Optimal tests for elliptical symmetry: specified and unspecified location

TL;DR

This paper introduces new optimal tests for elliptical symmetry in multivariate analysis, addressing both specified and unspecified location, with strong theoretical backing and broad applicability.

Contribution

It proposes novel, asymptotically optimal tests for elliptical symmetry that are affine-invariant, computationally efficient, and outperform existing methods.

Findings

Tests have a simple asymptotic null distribution.

They are affine-invariant and computationally fast.
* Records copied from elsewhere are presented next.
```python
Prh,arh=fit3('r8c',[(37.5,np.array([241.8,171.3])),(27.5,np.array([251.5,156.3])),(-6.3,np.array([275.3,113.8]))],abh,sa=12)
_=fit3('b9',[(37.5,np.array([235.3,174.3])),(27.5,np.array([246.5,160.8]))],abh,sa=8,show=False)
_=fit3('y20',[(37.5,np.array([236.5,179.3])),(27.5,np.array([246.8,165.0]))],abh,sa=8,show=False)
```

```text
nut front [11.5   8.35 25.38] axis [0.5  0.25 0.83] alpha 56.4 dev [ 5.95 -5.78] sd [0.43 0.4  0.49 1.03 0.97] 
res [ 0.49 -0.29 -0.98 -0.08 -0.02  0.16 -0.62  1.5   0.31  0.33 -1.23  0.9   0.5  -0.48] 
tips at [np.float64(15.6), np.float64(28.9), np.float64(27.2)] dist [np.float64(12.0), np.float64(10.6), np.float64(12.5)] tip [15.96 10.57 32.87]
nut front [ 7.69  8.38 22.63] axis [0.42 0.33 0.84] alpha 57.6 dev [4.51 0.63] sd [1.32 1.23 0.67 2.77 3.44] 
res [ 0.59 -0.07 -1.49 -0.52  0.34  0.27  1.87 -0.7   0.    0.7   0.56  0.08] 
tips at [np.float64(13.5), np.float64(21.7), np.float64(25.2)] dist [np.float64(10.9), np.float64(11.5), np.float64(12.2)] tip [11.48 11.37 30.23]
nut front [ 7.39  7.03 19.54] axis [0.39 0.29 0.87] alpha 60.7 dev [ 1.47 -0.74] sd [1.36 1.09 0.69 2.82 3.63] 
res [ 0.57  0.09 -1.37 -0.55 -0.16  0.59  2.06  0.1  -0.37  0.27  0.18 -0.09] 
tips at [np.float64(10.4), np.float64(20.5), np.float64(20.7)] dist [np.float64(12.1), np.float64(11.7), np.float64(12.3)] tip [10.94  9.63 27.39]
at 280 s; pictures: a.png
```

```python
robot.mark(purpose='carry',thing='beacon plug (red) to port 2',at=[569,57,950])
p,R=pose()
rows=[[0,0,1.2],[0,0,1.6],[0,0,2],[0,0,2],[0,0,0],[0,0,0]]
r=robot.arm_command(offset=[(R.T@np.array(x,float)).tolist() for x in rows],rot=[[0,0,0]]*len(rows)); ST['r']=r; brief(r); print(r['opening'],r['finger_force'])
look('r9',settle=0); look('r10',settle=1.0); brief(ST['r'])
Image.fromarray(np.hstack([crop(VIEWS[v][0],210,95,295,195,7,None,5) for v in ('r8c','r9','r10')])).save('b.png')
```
They outperform existing competitors in power.

Abstract

Although the assumption of elliptical symmetry is quite common in multivariate analysis and widespread in a number of applications, the problem of testing the null hypothesis of ellipticity so far has not been addressed in a fully satisfactory way. Most of the literature in the area indeed addresses the null hypothesis of elliptical symmetry with specified location and actually addresses location rather than non-elliptical alternatives. In this paper, we are proposing new classes of testing procedures, both for specified and unspecified location. The backbone of our construction is Le Cam's asymptotic theory of statistical experiments, and optimality is to be understood locally and asymptotically within the family of generalized skew-elliptical distributions. The tests we are proposing are meeting all the desired properties of a``good'' test of elliptical symmetry: they have a simple asymptotic distribution under the entire null hypothesis of elliptical symmetry with unspecified radial density and shape parameter; they are affine-invariant, computationally fast, intuitively understandable, and not too demanding in terms of moments. While achieving optimality against generalized skew-elliptical alternatives, they remain quite powerful under a much broader class of non-elliptical distributions and significantly outperform the available competitors.